TARP syndrome, comprising Talipes equinovarus, atrial septal defect (ASD), Robin sequence (micrognathia, glossoptosis, and cleft palate), and persistence of the left superior vena cava, is an X-linked condition with pre- or postnatal lethality in affected males. Based on linkage studies and massively parallel sequencing of X-chromosome exons in two families, the disease-causing gene was identified as RBM10. We identified a maternally inherited frameshift mutation in an unrelated patient, confirming RBM10 as the disease gene. This is the first reported individual with TARP syndrome who survived past early infancy, thus expanding the phenotypic spectrum of this disorder.

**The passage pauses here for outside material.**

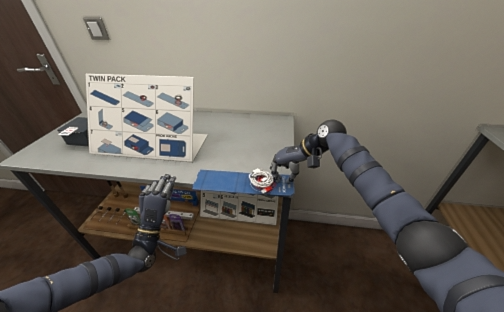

In addition to the characteristic cleft palate, ASD, and persistent superior vena cava, he had low-set and posteriorly angulated ears, upslanting palpebral fissures, cryptorchidism, and structural brain abnormalities including partial agenesis of the corpus callosum, dysplastic enlarged caudate, and cerebellar hypoplasia with megacisterna magna. Preterm delivery, suspected pulmonary hypoplasia, and pulmonary hypertension resulted in chronic lung disease. At the age of 3(7)/(12) years, he remained ventilator-dependent at night, and he was fed exclusively through a gastro-jejunal tube. Sensorineural hearing loss required a hearing aid. Optic atrophy and cortical visual impairment were noted. He was unable to sit independently, was non-communicative and he had severe intellectual disability. Atrial flutter required recurrent ablation of intra-atrial re-entry pathways. The mother's heterozygosity for the RBM10 mutation underscored the importance of accurate diagnosis and counseling for TARP syndrome.